En un tiempo, una persona me regalaba una rosa para la solapa de mi
traje todos los domingos. Como siempre recibía la flor, en realidad
no pensaba demasiado en el tema. Era un gesto agradable que
apreciaba, pero se convirtió en una rutina. Sin embargo, un
domingo, lo que consideraba común resulto muy especial.
Salía del servicio religioso dominical cuando se me acercó un
jovencito. Caminó directamente hacia mí y me dijo:
-Señor, ¿qué va a hacer con su flor?
Al principio no sabía de qué hablaba, pero luego entendí.
-¿Te refieres a ésta?- le pregunté, y señalé la rosa pinchada en mi
chaqueta.
-Sí, señor -asintió él-. Si va a botarla, me gustaría tenerla.
En ese momento sonreí y le dije, con mucho placer, que podía
quedarse con mi flor, al tiempo que le preguntaba qué pensaba hacer
con ella. El muchacho, que debía de tener menos de diez años, me
miró y dijo:
-Se la daré a mi abuela, señor. Papá y mamá se divorciaron el año
pasado. Yo vivía con mi madre, pero cuando se volvió a casar, quiso
que viviera con mi padre. Viví con él un tiempo, pero dijo que no
podía quedarme más, por lo tanto me mandó a vivir con mi abuela.

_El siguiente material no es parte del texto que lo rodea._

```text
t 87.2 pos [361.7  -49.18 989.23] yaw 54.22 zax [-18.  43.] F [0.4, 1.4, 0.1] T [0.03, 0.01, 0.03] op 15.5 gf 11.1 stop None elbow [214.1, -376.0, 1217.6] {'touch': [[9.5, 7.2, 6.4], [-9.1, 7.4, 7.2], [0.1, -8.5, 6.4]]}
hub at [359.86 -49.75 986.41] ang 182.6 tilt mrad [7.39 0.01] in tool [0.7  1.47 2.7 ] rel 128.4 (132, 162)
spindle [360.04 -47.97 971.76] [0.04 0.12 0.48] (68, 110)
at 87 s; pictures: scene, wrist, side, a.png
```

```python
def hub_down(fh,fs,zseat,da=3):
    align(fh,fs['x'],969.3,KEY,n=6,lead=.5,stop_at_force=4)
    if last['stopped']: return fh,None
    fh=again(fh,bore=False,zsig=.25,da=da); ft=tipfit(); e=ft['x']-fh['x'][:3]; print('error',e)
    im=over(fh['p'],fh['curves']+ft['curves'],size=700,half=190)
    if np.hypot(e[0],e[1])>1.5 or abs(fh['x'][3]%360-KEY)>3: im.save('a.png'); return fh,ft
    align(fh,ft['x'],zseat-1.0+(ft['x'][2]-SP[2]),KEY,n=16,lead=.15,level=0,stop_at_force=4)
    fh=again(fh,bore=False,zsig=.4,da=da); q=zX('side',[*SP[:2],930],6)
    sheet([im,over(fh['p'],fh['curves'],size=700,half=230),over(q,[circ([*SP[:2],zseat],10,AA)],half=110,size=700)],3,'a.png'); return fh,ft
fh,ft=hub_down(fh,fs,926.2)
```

Ella es buenísima conmigo. Cocina para mí y me cuida. Ha sido tan
buena que quiero darle esa linda flor por quererme.
Cuando el niño terminó, yo apenas podía hablar. Tenía los ojos
llenos de lágrimas y supe que me había emocionado hasta lo más hondo
del alma. Me desprendí la flor. Con la flor en la mano, miré al
niño y le dije:
-Hijo, es lo más lindo que he oído hasta ahora, pero no puedes
llevarle sólo esta flor porque no es suficiente. Si vas hasta el
púlpito, verás un gran ramo de flores. Distintas familias las
compran para la iglesia todas las semanas. Por favor, llévale esas
flores a tu abuelita porque ella se merece lo mejor.
Como si ya no me hubiera emocionado lo suficiente, dijo una última
frase que no olvidaré jamás. Dijo:
-¡Qué día fantástico!. Pedí una flor y conseguí un ramo lindísimo.